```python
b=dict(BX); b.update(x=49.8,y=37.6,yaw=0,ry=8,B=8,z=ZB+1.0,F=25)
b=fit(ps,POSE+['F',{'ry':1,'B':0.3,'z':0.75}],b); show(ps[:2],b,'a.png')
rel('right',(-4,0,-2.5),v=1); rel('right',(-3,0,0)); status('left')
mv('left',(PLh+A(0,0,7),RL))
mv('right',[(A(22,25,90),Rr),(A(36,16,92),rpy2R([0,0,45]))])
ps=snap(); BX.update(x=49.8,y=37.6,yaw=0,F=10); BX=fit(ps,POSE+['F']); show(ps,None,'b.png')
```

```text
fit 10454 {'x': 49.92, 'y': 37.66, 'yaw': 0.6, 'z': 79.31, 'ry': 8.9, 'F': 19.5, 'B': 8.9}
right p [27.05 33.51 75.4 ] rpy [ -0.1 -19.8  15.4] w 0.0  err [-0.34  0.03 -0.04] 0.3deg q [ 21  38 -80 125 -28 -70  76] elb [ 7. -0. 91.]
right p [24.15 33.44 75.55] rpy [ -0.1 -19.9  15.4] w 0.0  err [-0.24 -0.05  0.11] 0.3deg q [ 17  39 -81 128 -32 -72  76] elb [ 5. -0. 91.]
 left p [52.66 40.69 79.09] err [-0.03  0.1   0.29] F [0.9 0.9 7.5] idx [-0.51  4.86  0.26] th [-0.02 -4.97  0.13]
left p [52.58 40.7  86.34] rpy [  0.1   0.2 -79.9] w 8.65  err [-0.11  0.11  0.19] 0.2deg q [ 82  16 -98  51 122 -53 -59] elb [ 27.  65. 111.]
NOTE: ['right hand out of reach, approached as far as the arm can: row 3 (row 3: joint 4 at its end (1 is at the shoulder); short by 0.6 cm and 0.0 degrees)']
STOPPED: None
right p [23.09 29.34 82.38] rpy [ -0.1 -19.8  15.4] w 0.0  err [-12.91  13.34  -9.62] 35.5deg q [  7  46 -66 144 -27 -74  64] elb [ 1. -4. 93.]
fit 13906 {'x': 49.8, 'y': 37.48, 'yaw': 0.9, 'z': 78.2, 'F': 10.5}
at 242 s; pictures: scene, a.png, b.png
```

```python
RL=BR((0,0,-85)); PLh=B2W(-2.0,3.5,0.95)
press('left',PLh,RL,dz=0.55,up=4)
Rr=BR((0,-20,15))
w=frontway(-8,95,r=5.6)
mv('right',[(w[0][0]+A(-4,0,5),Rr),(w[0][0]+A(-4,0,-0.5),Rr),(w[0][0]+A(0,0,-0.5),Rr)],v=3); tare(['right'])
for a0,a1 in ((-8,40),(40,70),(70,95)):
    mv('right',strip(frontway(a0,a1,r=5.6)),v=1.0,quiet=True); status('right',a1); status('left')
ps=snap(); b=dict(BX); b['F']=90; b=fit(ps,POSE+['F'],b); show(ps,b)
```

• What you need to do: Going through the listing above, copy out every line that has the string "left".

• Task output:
rel('right',(-4,0,-2.5),v=1); rel('right',(-3,0,0)); status('left')
mv('left',(PLh+A(0,0,7),RL))
 left p [52.66 40.69 79.09] err [-0.03  0.1   0.29] F [0.9 0.9 7.5] idx [-0.51  4.86  0.26] th [-0.02 -4.97  0.13]
left p [52.58 40.7  86.34] rpy [  0.1   0.2 -79.9] w 8.65  err [-0.11  0.11  0.19] 0.2deg q [ 82  16 -98  51 122 -53 -59] elb [ 27.  65. 111.]
press('left',PLh,RL,dz=0.55,up=4)
    mv('right',strip(frontway(a0,a1,r=5.6)),v=1.0,quiet=True); status('right',a1); status('left')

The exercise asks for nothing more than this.